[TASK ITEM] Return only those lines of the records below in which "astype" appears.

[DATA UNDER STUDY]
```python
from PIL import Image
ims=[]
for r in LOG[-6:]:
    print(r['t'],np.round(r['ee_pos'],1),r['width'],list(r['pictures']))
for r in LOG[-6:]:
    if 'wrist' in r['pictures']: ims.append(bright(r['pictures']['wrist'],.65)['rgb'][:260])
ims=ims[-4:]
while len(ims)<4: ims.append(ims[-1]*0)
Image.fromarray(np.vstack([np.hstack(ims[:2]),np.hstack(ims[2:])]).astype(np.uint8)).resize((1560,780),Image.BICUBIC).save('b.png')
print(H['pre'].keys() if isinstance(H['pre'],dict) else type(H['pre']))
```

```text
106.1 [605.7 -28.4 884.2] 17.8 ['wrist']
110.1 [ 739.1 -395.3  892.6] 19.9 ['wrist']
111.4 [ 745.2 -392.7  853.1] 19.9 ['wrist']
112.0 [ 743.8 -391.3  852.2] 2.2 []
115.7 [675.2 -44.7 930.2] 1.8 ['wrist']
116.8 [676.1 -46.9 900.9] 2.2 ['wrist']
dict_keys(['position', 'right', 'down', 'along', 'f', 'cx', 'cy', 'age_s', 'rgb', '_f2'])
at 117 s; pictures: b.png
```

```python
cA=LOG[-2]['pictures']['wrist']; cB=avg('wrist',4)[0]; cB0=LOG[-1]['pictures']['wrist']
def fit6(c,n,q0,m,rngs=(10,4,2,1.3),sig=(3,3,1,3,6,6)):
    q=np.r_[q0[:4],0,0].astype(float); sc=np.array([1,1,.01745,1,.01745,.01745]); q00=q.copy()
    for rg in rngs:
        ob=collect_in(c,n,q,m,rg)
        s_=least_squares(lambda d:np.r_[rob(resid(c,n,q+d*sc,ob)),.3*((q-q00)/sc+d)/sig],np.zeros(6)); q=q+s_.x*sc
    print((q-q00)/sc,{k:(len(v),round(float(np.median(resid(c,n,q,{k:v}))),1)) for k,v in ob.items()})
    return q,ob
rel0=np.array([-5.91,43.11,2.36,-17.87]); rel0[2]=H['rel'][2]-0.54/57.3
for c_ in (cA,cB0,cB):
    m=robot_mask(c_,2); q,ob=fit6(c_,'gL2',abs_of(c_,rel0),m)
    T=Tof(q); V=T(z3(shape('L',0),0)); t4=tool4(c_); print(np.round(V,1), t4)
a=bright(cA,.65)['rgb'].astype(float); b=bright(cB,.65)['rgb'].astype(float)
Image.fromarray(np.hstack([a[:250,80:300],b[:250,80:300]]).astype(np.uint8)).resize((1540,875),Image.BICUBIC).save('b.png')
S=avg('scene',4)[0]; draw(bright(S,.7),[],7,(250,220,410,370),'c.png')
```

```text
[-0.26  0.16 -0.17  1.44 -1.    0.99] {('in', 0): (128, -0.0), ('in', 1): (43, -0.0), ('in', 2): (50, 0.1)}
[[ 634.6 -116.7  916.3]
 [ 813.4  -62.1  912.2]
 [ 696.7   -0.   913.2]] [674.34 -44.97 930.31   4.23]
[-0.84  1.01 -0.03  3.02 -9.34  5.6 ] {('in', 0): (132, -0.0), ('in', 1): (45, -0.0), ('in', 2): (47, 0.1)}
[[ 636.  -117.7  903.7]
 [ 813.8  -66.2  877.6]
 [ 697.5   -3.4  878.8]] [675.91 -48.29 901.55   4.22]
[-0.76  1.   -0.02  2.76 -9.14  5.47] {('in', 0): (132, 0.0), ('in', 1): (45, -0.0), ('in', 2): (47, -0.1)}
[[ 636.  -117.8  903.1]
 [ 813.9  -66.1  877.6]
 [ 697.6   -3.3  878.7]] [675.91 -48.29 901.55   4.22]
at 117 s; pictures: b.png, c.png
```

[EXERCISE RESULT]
Image.fromarray(np.vstack([np.hstack(ims[:2]),np.hstack(ims[2:])]).astype(np.uint8)).resize((1560,780),Image.BICUBIC).save('b.png')
    q=np.r_[q0[:4],0,0].astype(float); sc=np.array([1,1,.01745,1,.01745,.01745]); q00=q.copy()
a=bright(cA,.65)['rgb'].astype(float); b=bright(cB,.65)['rgb'].astype(float)
Image.fromarray(np.hstack([a[:250,80:300],b[:250,80:300]]).astype(np.uint8)).resize((1540,875),Image.BICUBIC).save('b.png')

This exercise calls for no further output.